Police had been investigating the street gang since a brawl at a Waterloo party five months earlier in which a teenager was almost killed.

The suspected leader of the gang — based largely on evidence from informants — was a youth related to Lamka.

Although the youth was then in custody, his belongings had been moved to the house and he was expected to live there after his release.

Concerned about the potential for violence, police applied to a justice of a peace for a “public safety” search warrant to find the gun.

The next day, tactical officers wearing balaclavas broke down the door, tossed in flash grenades as a distraction and burst in with assault rifles.

Lamka — who acknowledged in court that he has had a rough life and was then out on bail on drug and weapons charges — was ordered face-down on the floor and handcuffed.

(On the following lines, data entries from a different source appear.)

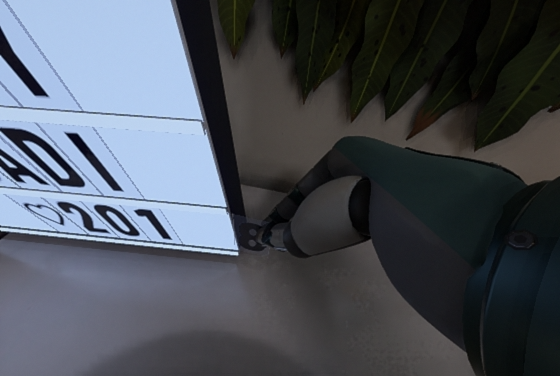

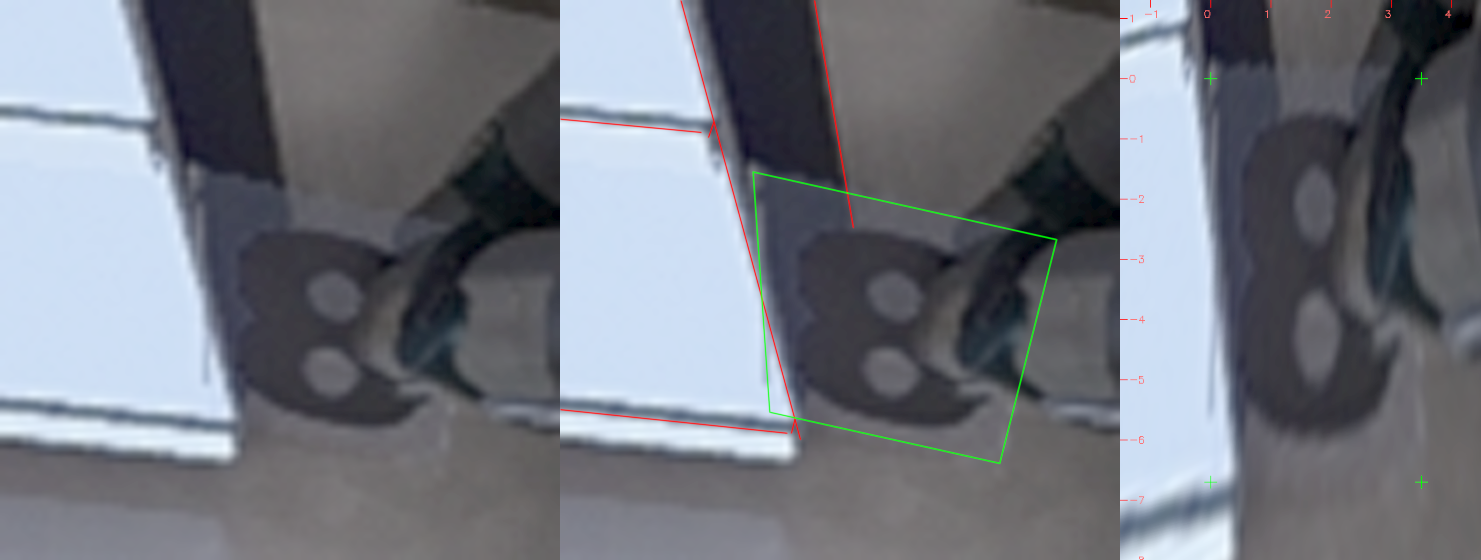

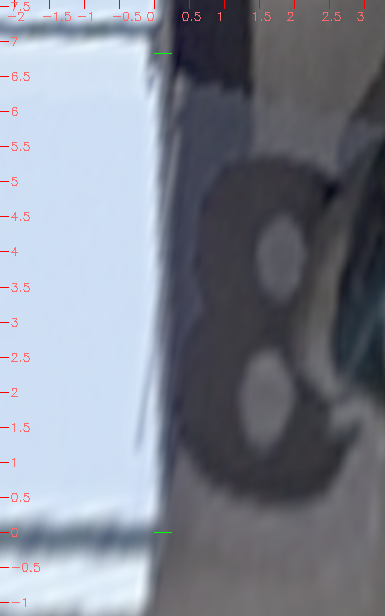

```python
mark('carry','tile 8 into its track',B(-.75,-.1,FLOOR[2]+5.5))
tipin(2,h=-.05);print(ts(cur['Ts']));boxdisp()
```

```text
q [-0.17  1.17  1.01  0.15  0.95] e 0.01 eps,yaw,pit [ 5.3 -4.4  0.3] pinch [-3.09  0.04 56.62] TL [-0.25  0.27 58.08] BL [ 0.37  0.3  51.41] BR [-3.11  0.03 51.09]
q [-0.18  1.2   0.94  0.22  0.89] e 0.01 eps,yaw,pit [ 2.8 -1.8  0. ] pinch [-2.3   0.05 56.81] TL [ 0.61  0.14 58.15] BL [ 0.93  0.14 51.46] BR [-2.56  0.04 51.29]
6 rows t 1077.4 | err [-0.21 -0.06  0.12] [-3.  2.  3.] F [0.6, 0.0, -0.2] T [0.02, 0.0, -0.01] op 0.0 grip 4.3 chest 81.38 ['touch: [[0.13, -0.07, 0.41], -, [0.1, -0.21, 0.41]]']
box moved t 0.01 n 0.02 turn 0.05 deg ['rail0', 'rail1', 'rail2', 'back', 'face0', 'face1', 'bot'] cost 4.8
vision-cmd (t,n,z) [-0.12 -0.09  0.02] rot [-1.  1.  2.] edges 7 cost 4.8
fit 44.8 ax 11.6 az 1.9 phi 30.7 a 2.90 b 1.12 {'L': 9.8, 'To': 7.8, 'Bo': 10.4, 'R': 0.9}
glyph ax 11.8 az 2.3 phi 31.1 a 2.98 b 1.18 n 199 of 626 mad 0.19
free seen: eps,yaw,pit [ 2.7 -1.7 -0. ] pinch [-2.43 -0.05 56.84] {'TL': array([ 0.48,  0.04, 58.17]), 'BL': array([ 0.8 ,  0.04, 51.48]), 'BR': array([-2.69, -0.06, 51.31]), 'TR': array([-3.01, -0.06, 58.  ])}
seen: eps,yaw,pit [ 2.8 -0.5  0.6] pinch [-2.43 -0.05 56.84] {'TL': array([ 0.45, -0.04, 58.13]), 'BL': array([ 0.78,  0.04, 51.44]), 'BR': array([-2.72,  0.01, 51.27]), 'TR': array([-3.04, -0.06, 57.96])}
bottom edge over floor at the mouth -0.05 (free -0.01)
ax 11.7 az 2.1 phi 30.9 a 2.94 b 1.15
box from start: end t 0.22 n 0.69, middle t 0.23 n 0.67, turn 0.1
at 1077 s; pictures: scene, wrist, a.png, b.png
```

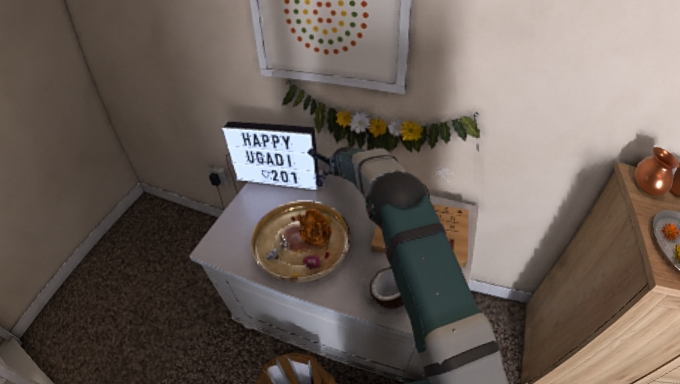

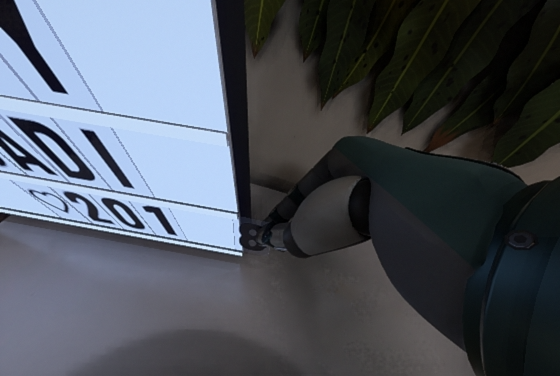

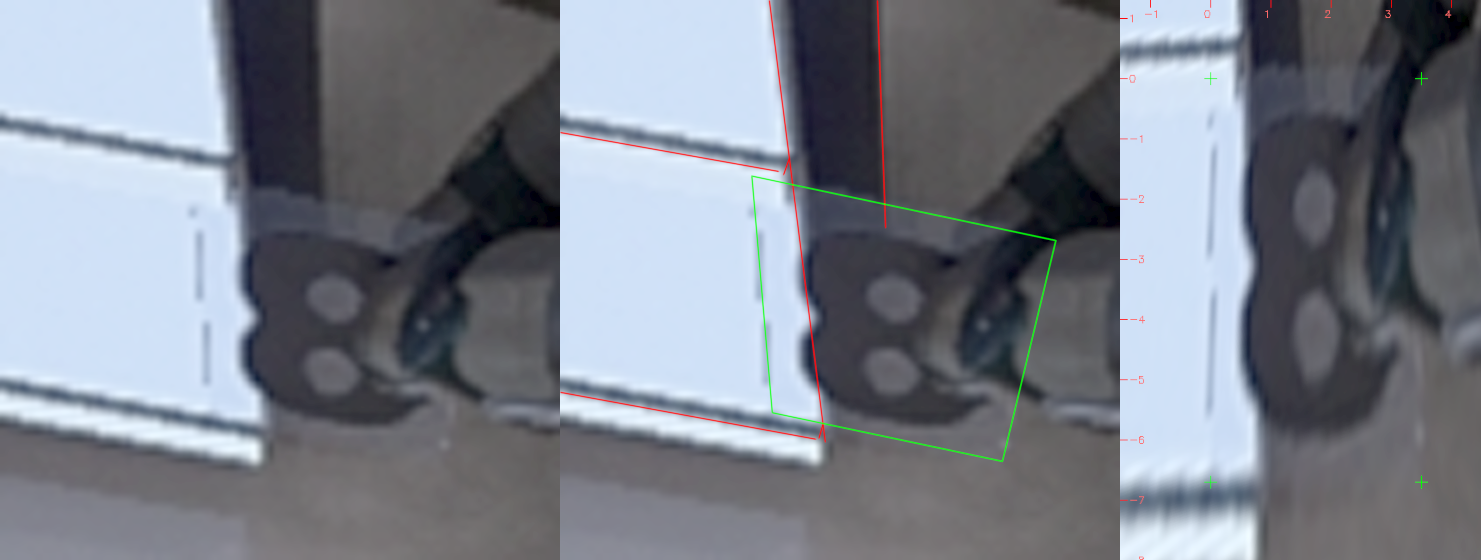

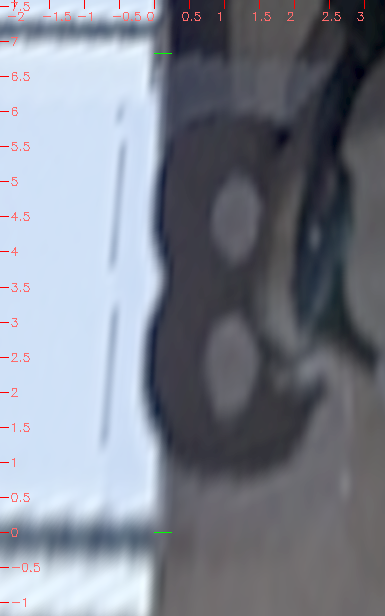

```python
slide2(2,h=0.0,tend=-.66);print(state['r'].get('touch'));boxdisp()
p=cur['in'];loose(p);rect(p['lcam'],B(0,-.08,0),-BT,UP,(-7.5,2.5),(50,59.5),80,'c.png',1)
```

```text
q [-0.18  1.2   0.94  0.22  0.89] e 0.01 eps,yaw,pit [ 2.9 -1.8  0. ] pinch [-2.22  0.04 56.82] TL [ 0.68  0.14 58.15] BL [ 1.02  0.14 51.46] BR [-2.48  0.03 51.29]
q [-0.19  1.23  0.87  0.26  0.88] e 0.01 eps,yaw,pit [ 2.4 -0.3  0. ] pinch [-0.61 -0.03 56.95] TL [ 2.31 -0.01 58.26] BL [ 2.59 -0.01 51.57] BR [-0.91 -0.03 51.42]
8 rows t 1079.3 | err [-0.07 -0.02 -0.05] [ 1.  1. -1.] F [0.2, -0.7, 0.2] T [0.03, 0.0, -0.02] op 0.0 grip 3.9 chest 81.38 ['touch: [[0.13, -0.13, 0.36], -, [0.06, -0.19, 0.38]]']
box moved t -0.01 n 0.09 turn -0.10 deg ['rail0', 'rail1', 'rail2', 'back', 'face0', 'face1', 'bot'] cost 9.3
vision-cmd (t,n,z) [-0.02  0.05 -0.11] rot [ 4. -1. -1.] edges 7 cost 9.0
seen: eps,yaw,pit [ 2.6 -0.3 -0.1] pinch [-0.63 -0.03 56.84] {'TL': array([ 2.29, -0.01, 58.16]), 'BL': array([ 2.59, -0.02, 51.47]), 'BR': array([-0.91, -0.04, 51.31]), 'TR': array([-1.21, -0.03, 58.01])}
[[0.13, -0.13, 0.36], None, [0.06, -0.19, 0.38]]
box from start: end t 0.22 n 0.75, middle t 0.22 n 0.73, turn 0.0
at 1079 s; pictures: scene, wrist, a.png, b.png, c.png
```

He was arrested with a rifle pointed at his head despite the fact police had no specific evidence to suggest he had a gun or knew anything about one.

Fife noted police didn’t disclose their plan to arrest people when they sought the search warrant in an application that included several errors.

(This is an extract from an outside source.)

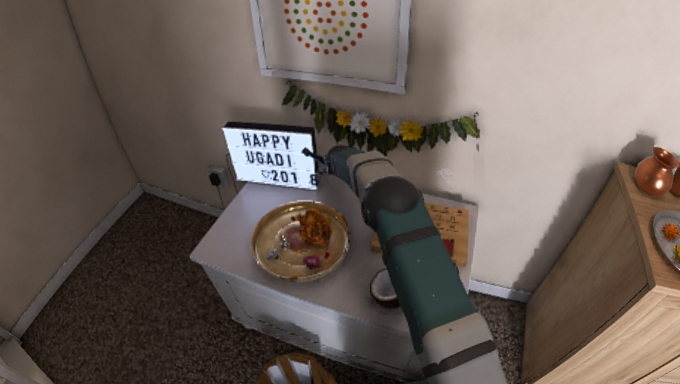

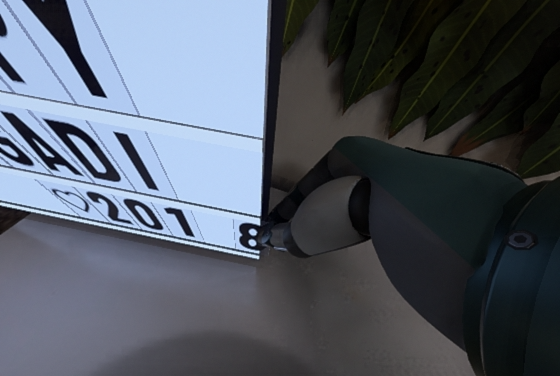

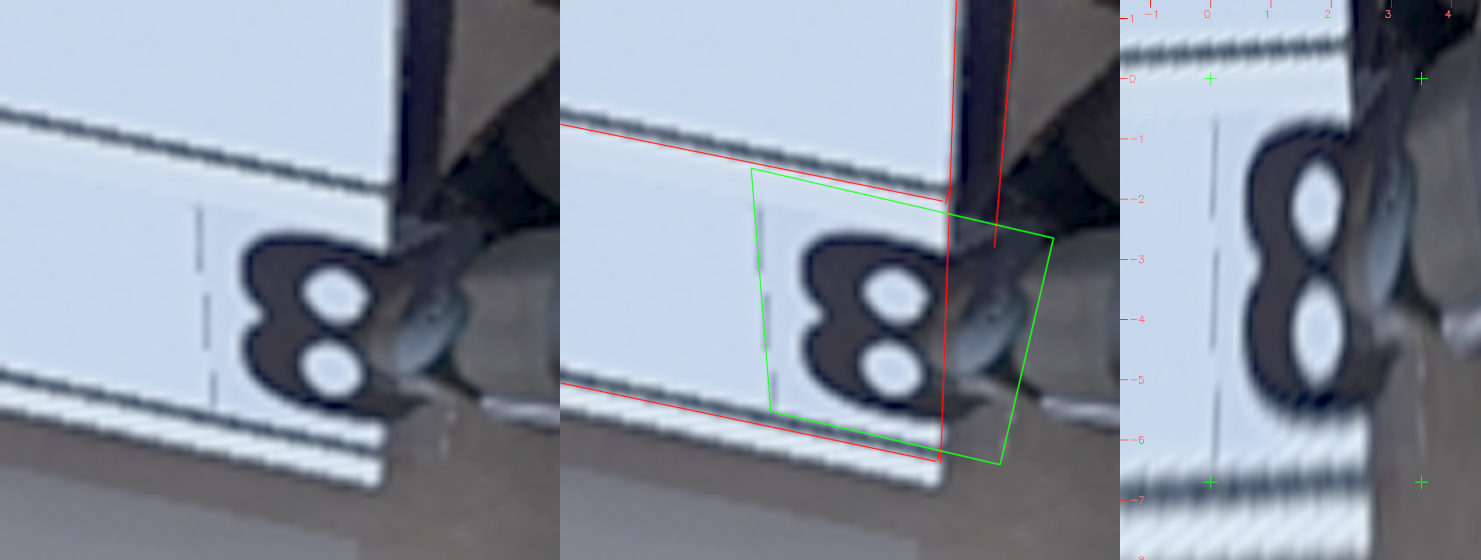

Although the warrant was valid, he said, police clearly overstepped their bounds by taking Lamka into custody because of his mere presence in the house.

Fife suggested officers could have simply done a pat-down search of Lamka and asked him to leave the house while they looked through it for four hours.

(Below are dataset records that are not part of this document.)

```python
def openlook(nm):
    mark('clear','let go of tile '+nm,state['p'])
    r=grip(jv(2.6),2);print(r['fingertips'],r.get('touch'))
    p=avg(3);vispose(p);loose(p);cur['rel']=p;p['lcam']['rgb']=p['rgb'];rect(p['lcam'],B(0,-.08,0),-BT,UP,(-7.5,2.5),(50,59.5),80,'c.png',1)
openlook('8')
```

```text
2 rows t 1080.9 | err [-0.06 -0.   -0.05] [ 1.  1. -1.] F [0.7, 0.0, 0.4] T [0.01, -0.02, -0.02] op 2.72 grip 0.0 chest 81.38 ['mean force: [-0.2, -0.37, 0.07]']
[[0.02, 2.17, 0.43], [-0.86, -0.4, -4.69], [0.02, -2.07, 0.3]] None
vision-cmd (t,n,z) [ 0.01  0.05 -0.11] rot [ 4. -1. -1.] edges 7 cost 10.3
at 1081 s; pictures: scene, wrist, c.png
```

“The police no doubt face difficult circumstances every day when they must make immediate decisions and take action which could later be criticized by those of us not in the front lines,” Fife wrote in a 10-page ruling.

“However, in this case, the police made a settled decision to arrest any residents . . . when, by their own implicit admission, they did not have reasonable grounds to believe such person had committed a criminal offence.”

It is the second time Lamka has successfully sued police.  In 2008, he was awarded $750 over his unlawful arrest for public drunkenness.

“The way it went down and having the gun pointed at my head, that was pretty traumatizing for me,” he said in an interview Tuesday.  “It’s something I’m not going to forget.

“The money helps, but it’s more about the principle to show society that there are problems within the police and how they do their investigations.  They like to assume.”

Lamka was represented by Davin Charney, a social-activist-turned-lawyer who has repeatedly challenged local police over alleged wrongdoing.

He said police concluded they were fully justified when Lamka first made a formal complaint to them over his arrest and detention.

“This decision points to that system being flawed — you know, police investigating police,” Charney said.

He said the result encourages him to pursue other lawsuits — including an outstanding $100,000 claim by Joel Elliott over the same incident — and should prompt a review of police policies.

“I don’t think this is just about the individual officers,” Charney said.  “It’s a systemic problem.”

Supt. Steve Beckett said in a statement that police will consider the decision “to determine if there is any appropriate action required on our part.”

He declined to comment on the ruling because of the outstanding lawsuit by Elliott, which was filed in Superior Court in Kitchener.